Cold prickles washed over Sunny’s skin. She knew they were approaching mid-season and needed to amp up the drama, but she hadn’t expected this. The show often killed off its guest stars—in a fan-favorite drinking game, viewers drank every time a guest star appeared and then tossed back the rest of the drink when they died—but never a recurring character like Odile’s.

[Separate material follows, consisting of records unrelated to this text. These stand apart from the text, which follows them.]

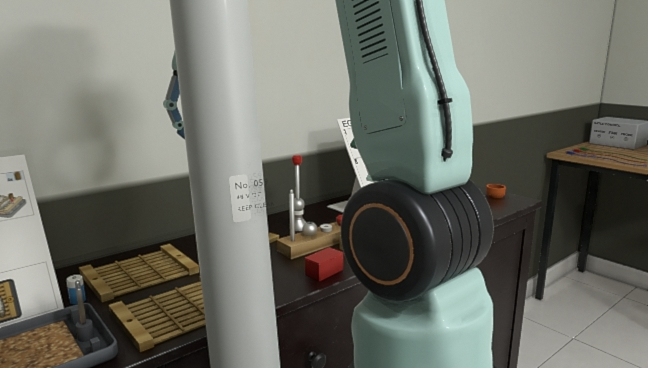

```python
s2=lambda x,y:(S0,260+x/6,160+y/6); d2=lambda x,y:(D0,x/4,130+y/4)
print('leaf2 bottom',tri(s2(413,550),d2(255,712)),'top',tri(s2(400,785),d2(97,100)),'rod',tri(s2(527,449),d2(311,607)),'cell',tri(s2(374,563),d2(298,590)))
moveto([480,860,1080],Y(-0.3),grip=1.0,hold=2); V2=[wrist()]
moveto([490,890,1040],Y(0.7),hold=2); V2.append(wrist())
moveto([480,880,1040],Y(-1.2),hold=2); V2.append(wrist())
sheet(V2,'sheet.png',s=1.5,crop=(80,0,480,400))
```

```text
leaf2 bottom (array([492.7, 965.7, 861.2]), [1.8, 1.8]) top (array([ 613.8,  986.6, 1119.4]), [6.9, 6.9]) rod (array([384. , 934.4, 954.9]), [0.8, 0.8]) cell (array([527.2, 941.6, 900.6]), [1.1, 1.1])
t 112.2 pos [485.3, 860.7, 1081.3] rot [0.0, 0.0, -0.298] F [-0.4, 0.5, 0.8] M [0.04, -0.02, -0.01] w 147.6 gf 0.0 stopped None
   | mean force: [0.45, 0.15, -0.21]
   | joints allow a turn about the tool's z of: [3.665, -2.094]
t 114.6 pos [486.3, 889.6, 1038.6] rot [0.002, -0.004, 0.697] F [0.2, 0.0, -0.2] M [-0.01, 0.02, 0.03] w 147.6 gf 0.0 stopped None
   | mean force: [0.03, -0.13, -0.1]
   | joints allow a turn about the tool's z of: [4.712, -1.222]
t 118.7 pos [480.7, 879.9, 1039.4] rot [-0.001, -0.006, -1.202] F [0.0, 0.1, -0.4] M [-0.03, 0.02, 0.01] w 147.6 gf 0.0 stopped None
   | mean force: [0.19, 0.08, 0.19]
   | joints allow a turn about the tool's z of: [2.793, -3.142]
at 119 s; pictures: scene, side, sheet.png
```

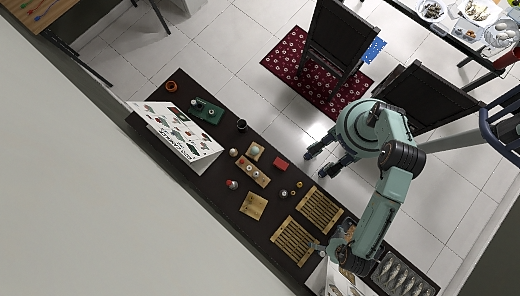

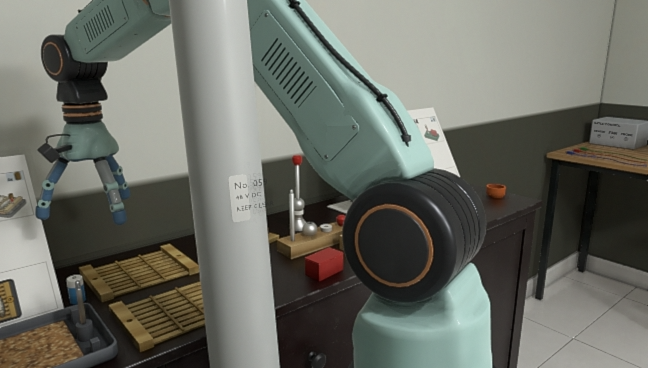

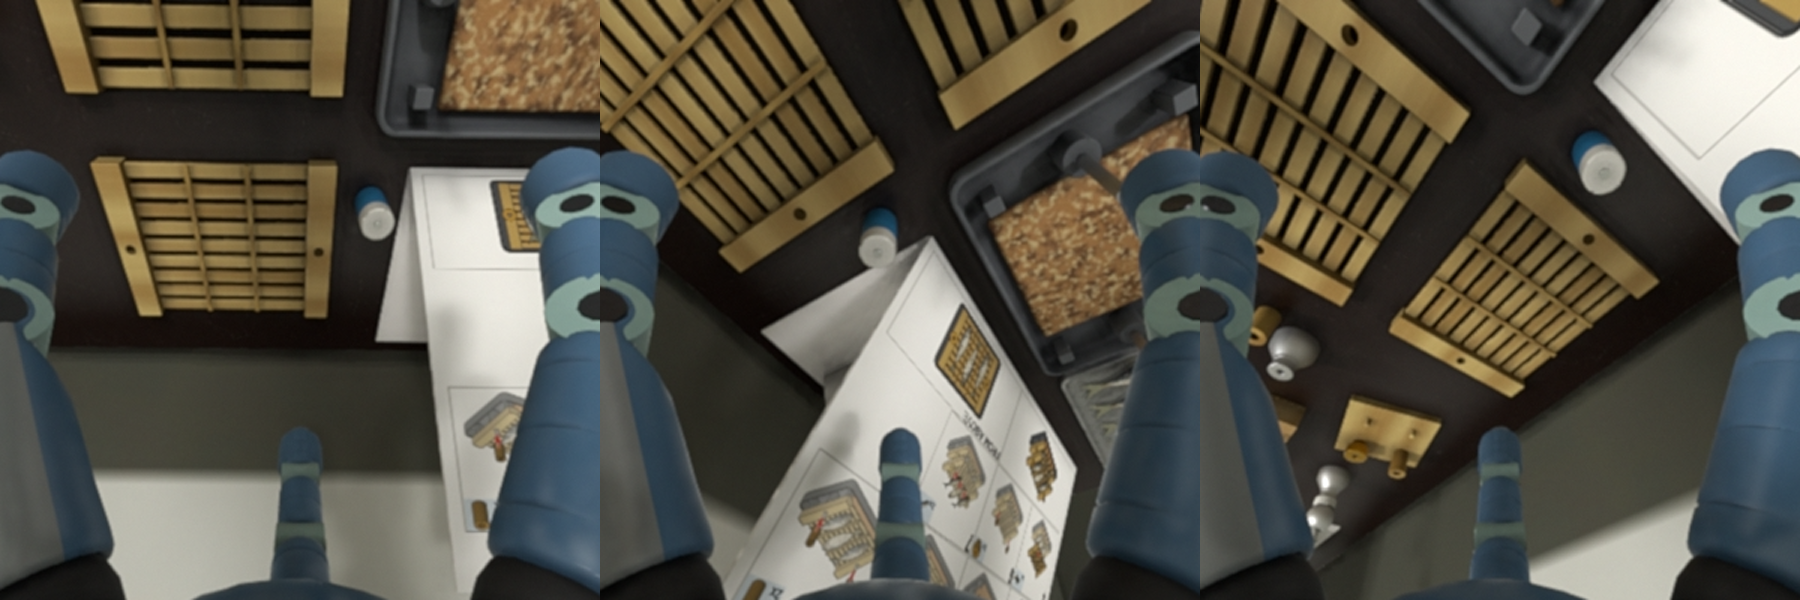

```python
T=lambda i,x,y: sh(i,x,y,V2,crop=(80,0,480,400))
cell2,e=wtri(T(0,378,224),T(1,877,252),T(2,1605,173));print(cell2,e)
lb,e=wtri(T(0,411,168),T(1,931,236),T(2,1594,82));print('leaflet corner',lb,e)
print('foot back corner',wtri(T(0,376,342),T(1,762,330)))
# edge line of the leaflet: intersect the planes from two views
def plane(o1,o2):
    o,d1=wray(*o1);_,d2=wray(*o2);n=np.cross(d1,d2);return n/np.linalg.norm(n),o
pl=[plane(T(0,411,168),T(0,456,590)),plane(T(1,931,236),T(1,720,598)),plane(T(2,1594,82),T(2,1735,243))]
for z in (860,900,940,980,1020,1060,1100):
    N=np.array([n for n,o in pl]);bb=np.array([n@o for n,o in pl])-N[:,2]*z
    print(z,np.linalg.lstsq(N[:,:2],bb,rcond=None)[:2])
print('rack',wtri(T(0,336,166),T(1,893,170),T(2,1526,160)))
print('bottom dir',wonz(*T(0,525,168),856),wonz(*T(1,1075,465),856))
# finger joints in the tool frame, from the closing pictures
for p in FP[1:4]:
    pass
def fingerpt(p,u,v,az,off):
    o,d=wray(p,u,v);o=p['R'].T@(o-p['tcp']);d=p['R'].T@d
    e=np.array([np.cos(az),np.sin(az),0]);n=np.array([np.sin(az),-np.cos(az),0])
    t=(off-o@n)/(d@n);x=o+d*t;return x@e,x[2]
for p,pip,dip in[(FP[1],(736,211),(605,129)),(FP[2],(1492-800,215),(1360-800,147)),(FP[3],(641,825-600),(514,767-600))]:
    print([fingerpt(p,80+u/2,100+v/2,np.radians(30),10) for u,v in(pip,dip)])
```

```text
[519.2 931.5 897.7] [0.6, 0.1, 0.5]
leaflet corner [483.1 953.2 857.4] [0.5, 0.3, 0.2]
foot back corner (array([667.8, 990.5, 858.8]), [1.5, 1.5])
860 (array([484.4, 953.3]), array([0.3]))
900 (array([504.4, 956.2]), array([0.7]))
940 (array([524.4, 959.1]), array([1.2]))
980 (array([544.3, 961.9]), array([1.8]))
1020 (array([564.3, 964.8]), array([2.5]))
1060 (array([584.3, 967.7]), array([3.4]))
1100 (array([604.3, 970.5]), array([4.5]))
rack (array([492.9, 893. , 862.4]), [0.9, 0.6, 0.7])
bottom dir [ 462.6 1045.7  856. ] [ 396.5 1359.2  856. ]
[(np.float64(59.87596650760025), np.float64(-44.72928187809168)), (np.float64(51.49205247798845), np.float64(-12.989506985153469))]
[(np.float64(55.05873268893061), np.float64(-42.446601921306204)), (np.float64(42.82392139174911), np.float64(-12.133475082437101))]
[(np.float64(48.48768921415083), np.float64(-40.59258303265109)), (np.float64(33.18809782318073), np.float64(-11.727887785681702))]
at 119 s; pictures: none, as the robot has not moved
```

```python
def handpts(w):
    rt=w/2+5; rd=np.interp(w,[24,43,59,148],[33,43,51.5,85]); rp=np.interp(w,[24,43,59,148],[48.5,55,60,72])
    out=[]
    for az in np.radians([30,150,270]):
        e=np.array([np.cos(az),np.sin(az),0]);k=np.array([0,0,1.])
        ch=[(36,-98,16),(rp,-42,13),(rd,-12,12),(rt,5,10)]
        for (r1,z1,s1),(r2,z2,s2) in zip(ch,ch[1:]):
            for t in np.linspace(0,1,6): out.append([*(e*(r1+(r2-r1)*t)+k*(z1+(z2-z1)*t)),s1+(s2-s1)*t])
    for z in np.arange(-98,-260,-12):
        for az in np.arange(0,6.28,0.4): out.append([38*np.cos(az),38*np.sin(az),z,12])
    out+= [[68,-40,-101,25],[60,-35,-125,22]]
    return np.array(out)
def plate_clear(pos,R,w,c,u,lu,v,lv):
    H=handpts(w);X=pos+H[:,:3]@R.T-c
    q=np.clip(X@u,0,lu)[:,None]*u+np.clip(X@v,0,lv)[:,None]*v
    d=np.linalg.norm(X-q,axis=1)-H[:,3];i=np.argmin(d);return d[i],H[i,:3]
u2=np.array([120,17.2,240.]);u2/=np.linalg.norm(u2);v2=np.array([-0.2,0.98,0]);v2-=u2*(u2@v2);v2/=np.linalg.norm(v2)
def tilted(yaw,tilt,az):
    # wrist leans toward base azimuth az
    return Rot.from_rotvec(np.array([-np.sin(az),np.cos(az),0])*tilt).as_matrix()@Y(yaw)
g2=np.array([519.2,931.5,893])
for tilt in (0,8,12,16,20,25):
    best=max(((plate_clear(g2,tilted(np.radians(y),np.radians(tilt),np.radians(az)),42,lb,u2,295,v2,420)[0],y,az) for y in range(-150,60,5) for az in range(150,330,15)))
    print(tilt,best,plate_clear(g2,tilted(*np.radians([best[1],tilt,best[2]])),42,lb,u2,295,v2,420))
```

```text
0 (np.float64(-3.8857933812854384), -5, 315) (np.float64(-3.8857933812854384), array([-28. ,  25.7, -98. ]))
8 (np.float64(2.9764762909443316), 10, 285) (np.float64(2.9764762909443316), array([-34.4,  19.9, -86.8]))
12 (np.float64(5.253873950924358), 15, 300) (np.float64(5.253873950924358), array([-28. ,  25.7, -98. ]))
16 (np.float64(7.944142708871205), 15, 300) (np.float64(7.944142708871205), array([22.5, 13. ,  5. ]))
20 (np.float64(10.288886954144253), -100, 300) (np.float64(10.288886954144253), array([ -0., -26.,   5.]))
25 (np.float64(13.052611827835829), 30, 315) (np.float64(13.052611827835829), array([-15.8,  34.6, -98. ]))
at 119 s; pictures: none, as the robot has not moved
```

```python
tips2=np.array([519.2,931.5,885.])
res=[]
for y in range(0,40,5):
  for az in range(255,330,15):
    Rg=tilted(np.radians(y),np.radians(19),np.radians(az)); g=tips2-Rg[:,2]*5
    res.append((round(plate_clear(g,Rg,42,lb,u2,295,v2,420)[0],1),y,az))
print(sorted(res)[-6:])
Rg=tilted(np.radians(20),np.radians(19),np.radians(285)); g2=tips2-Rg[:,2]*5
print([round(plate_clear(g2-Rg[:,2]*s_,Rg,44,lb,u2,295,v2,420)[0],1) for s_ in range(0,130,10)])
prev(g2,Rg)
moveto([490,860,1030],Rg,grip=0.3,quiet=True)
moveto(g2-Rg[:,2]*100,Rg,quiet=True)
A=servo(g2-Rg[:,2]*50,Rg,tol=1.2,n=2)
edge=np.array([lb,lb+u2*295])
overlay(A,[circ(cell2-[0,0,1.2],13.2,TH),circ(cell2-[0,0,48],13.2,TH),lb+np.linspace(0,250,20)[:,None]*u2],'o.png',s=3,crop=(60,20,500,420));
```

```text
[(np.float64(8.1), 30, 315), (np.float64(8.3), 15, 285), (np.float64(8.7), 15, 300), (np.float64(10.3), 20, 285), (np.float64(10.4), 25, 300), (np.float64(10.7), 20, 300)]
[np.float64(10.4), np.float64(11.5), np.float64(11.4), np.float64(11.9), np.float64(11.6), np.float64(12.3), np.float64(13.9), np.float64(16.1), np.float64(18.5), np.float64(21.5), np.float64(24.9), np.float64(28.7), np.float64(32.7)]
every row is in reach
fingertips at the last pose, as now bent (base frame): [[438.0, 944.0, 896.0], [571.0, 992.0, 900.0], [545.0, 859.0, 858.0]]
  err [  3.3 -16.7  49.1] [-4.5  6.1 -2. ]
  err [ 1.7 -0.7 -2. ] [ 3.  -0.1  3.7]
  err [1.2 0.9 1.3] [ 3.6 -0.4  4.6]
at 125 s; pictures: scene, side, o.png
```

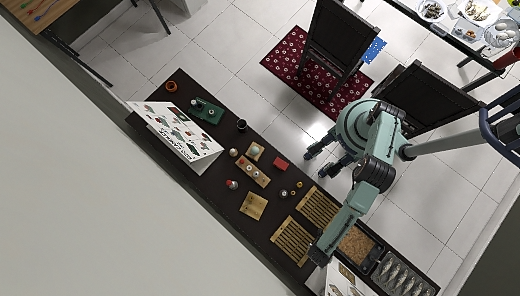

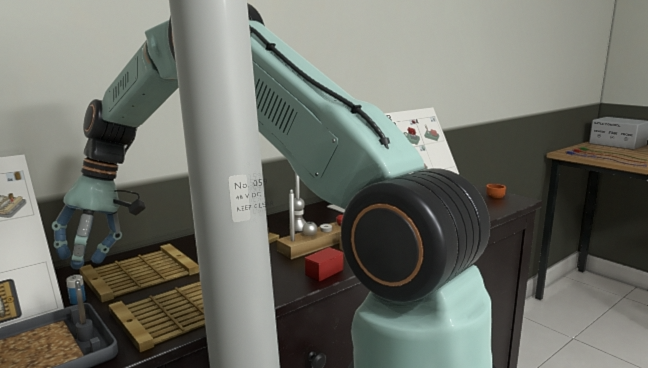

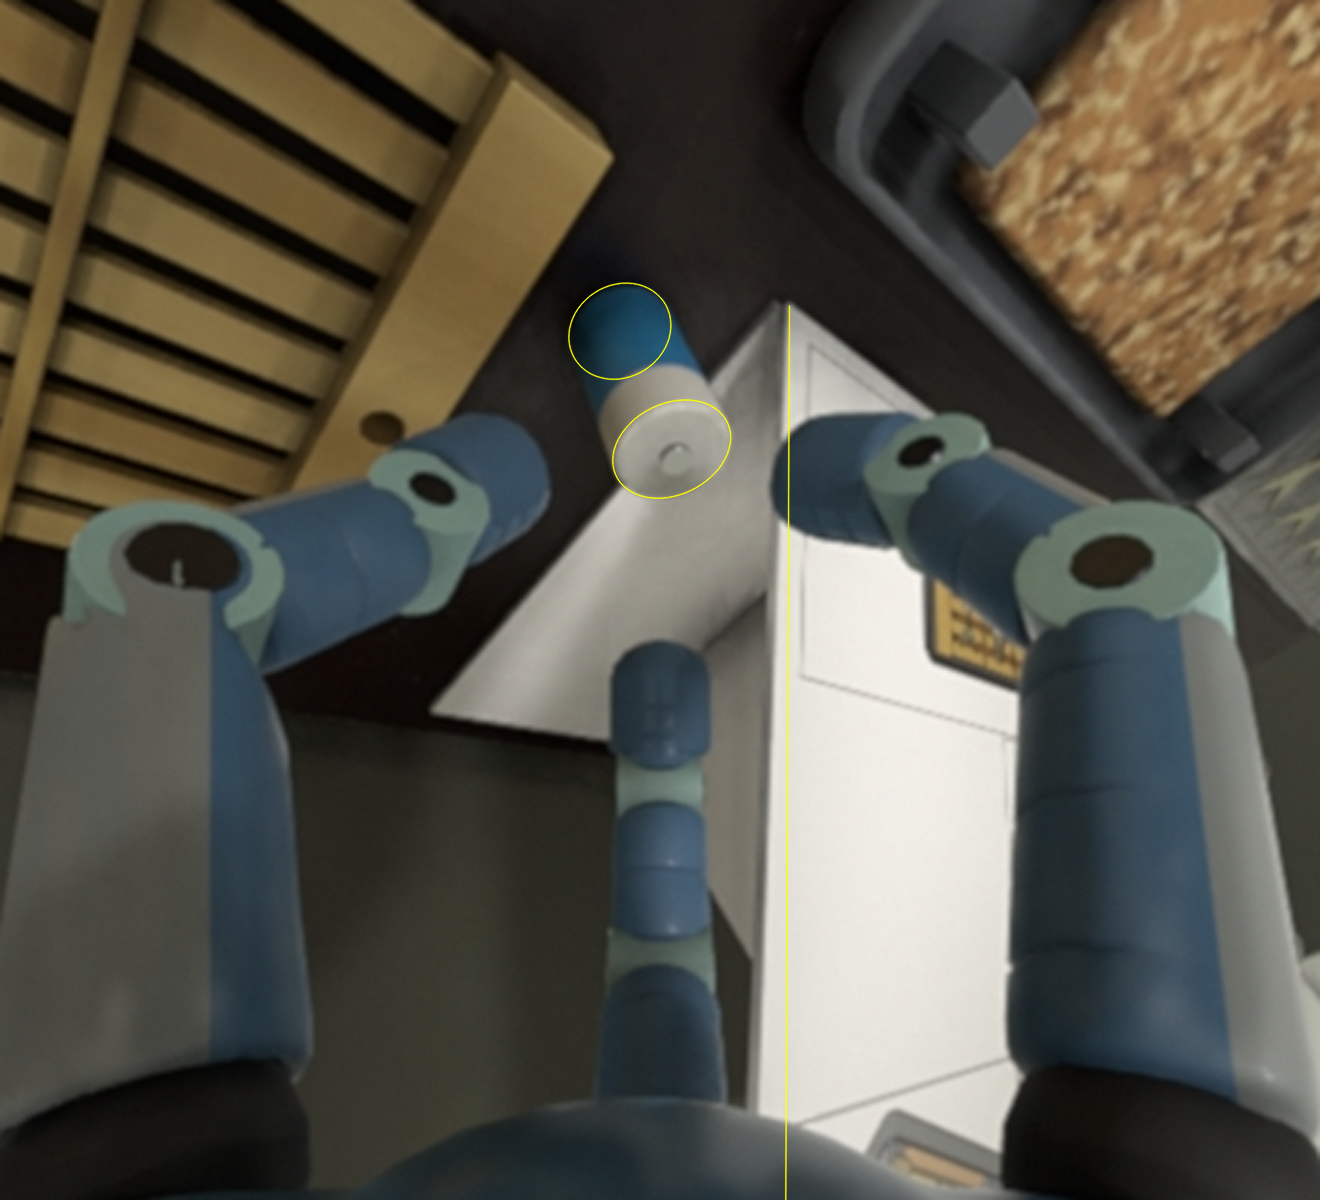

The unfairness of it all bubbled into Sunny’s midsection. Odile was doing good work on the show. She didn’t deserve to have her part—her job—cut. And unlike Curt Suede, who’d be doing action shows until the day he died, Odile was approaching the dead zone of her career, where she’d be too old to play the sexy love interest but too young to play the wise mother. She’d be back out there auditioning, and why? For a pop in the ratings after the promos teased a very special episode?
Ed, the director, clapped his hands. “All right, everyone. Take your seats. Let’s begin.”
While she followed along in the script, Sunny glanced at Odile. Her back straight and her skin pale as marble, she looked more like a statue than the vivacious woman Sunny knew. The pages fluttered as she turned them.
When she read her final line, “Boss, we’re out of time. I’m cutting it,” her voice trembled. Then Ed read out the stage direction about the explosion, and silence descended over the U-shaped table.
“No!” Sunny rocketed to her feet. Under the force of everyone’s stares, she repeated it. “No.”
Ed raised his bushy gray eyebrows. “Is there a problem, Ms. Lafortune?”
Oh, shit. Ed is looking at me.
Her mouth moved before her brain engaged, following the familiar pattern. “It’s wrong. This is wrong.” Odile was part of her family, the one she’d built in New York that was better than the real one she had in Los Angeles. Sunny would fight for her friend. “She doesn’t have to die.”
Ed’s brows crashed down. “But it’s the emotional punch we need.”
“No,” Sunny said. “We can find another way.”
Curt’s mouth gaped, and his coffee breath choked her. She could sit back down, meekly agree with Ed, and save her career.
No, she couldn’t.
She laid her hand over the word explosion . “Having her recover from her injuries would be more emotionally satisfying.”
“Her body parts are scattered across a city block,” Ed said. “This isn’t a Gwen Lafortune rom-com. Our audience of twenty-five-to-forty-year-old men want gore, tragedy, and revenge. Not happily ever after.”
No happily ever afters. The story of Sunny’s life. But she could try. For Odile. “Can’t we give them both?”
“No, Ms. Lafortune. We can’t.” Ed’s voice carried the flatness of finality. Like the flattened building the carpenters would be constructing for that scene.
“Then I can’t, either.” Tipping up her chin, Sunny walked out of the room.
Like the scene in that week’s episode of New York Bomb Squad, she’d just made her career go BOOM.